Exactly: What Torture?
Pajamas Media » McCain, Obama Help Muddle the ‘Torture’ Issue
One of the most striking and, frankly, disturbing features of this year’s presidential election campaign has been the tendency of the Republican candidate John McCain to sound like an echo chamber of his Democratic rival Barack Obama. It is this essential harmony of opinions on so many crucial matters that rendered the three presidential debates such soporific affairs and that will undoubtedly render the very act of voting an excruciating experience for many if not most Republicans.
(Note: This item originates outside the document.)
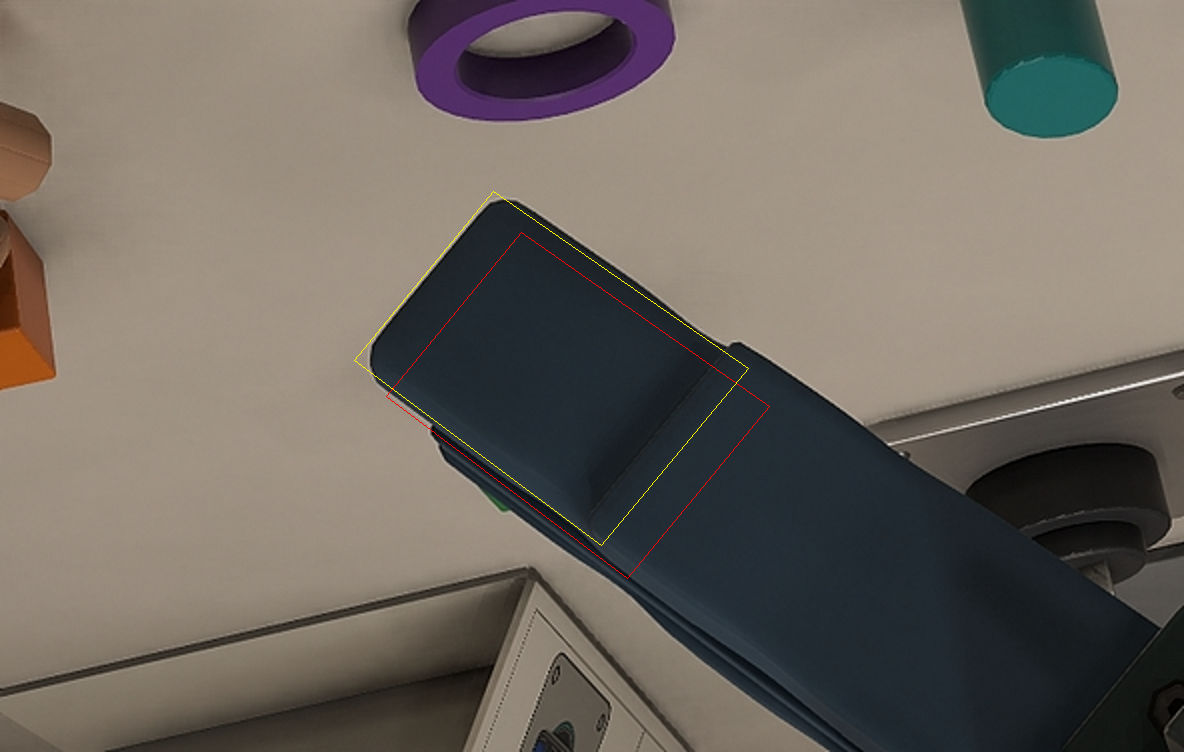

On no issue has this been more striking than on that of so-called “torture.” In the first presidential debate, it was in fact the Arizona senator who took the lead, twice interjecting — although no one asked — that he had opposed the Bush administration on “torture of prisoners,” before Obama chimed in: “I give Senator McCain great credit on the torture issue.” In the last debate, it was the Illinois senator’s turn to take the initiative by praising his Republican rival for showing “commendable independence, on some key issues like torture, for example,” before McCain “responded” by trotting out his usual list of “disagreements” with the Bush administration, in which the “issue of torture,” of course, had pride of place.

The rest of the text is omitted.